Good decisions come from experience and experience comes from bad decisions. That was a standout line I read while having the breakfast recently and I think it’s a fair assessment too.
A consequence of some of that experience earned is it’s been learned the hard way.
In late June, with feed bursting out of the ground and silage well on target, a decision was made to hold off on cutting more surplus silage until the next rainfall.
Breeding was well under control and if there was no rain then the strip wires would come into play and heavy covers would be fed as standing fodder. The other option was to make more silage and run the risk of feeding it out if rain didn’t arrive for a few weeks as happened before. Sure enough rain decided to wait until Sunday morning last and the bales in the yard remained untouched.

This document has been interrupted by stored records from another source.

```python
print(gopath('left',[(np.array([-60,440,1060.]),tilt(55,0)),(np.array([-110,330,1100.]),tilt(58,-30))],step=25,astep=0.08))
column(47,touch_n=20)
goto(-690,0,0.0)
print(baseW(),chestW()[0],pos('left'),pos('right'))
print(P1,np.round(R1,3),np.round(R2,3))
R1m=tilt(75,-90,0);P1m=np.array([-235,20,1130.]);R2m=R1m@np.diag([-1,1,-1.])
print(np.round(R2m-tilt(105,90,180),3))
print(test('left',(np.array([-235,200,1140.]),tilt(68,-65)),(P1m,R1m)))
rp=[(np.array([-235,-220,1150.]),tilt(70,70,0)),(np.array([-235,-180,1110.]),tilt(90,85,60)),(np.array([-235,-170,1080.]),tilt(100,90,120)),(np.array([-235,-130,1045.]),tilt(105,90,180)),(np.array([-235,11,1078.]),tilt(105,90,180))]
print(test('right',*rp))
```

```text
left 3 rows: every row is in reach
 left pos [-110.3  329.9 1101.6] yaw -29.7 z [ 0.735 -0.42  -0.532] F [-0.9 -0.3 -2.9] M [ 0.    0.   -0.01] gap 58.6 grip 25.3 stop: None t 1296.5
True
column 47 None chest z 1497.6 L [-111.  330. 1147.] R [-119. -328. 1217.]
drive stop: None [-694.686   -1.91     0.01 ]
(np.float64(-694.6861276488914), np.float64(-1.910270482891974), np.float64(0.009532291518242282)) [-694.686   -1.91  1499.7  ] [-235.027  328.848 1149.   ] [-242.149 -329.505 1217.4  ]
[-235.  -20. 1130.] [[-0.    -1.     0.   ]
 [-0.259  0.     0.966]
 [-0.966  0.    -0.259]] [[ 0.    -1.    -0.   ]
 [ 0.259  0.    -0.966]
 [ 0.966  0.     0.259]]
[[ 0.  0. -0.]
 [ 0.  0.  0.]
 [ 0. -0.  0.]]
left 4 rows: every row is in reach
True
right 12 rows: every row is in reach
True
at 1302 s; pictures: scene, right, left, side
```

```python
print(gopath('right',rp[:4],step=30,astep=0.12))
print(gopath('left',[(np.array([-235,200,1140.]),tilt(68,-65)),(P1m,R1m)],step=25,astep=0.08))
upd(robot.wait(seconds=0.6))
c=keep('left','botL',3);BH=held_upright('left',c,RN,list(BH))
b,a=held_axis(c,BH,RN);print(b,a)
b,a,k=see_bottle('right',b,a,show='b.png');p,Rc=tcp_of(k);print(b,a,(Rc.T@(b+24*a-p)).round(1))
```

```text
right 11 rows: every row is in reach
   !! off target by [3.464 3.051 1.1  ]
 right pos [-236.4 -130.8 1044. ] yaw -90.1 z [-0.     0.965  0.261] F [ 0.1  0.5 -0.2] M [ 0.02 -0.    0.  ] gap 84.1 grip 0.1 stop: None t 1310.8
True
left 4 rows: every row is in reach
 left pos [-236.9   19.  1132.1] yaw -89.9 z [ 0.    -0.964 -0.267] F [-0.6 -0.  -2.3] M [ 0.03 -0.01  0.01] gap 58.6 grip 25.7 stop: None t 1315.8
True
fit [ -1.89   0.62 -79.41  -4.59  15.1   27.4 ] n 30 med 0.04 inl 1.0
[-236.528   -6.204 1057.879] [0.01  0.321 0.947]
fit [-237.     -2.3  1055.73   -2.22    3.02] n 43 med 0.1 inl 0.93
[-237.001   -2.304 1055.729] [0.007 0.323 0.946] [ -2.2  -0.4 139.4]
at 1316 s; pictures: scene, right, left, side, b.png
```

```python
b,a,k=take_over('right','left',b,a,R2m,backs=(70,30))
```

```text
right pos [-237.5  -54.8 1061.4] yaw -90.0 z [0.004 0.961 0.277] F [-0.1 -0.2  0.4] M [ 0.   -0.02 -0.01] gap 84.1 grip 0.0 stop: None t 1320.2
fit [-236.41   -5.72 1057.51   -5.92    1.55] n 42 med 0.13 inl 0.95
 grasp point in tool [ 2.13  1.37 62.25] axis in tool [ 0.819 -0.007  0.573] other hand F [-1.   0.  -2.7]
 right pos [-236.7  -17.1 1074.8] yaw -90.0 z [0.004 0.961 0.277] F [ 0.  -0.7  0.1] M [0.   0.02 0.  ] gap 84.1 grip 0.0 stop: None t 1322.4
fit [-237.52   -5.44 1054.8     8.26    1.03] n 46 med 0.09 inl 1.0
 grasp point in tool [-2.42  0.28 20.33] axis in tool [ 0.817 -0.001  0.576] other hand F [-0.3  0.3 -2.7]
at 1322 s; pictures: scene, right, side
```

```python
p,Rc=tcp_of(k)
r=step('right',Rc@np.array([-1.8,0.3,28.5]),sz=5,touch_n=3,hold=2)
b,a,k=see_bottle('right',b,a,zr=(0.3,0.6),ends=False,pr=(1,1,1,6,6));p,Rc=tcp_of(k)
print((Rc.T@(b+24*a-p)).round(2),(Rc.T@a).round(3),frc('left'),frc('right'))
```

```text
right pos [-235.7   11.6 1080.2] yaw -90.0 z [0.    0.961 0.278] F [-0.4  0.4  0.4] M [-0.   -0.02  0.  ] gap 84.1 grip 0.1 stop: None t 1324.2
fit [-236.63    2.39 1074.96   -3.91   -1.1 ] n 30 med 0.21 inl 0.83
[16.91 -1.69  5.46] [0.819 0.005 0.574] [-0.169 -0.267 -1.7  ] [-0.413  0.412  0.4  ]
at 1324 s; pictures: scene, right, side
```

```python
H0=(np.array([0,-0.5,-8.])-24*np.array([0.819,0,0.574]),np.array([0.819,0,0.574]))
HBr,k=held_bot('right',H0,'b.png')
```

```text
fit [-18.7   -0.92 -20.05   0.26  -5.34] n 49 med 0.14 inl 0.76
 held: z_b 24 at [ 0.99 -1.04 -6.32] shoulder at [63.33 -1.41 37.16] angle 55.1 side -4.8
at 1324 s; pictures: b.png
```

The recent dry spell played out very similarly to 2006 where we had no rain here for nine weeks from late July to mid-September. We had only started farming the full block of ground here in 2005 as when my parents inherited it, half of the farm was in a long-term lease, so we hadn’t a full handle on the form of the place.
Stock numbers were lower then but as we got the lay of the land and learned how close rock was to the surface in places and which slope dried, we figured it was safer to ensure there was always bales left over in the event of the annual dry spell which subsequently arrived most summers.
The noted exception was 2012, but even then we had to feed bales that summer as some stock were housed as land was saturated. Every year from then on bales were required at some point from May through August. This year is the exception.
Out of curiosity, I dug out the 2006 diary from the filing cabinet and it threw up a few interesting bits. I had more fertiliser spread by 4 April than I have for this year. What I spread across the entire farm this year is just over 10% of what I spread on all owned ground back then. That was when we had a lower stocking rate too. I had one field listed as “Serengeti” in my diary and while the name didn’t stick, that field dried up like it did 16 years ago.
Rain arrived here over the weekend and there are green shoots appearing again. With some younger cows coming home this week, silage is likely to go in the diet of the cull cows in an effort to reduce grazing demand and allow covers to build up.
This dry spell was a good test of the multispecies swards, that’s for sure. Initially experimented with following the 2018 drought, they’re likely to be in some form across all the owned land within 12 months.
Despite receiving no significant rainfall for the last six or seven weeks and no artificial fertiliser all year, they kept ticking along. They were cost savers too, receiving no fertiliser.
At this year’s fertiliser prices, I’ve saved over €7,000 compared to the 2021 fertiliser bill and €25,000 if I was still using the same amount as 2012.
Multispecies aren’t everybody’s cup of tea but it’s a case of so far so good here.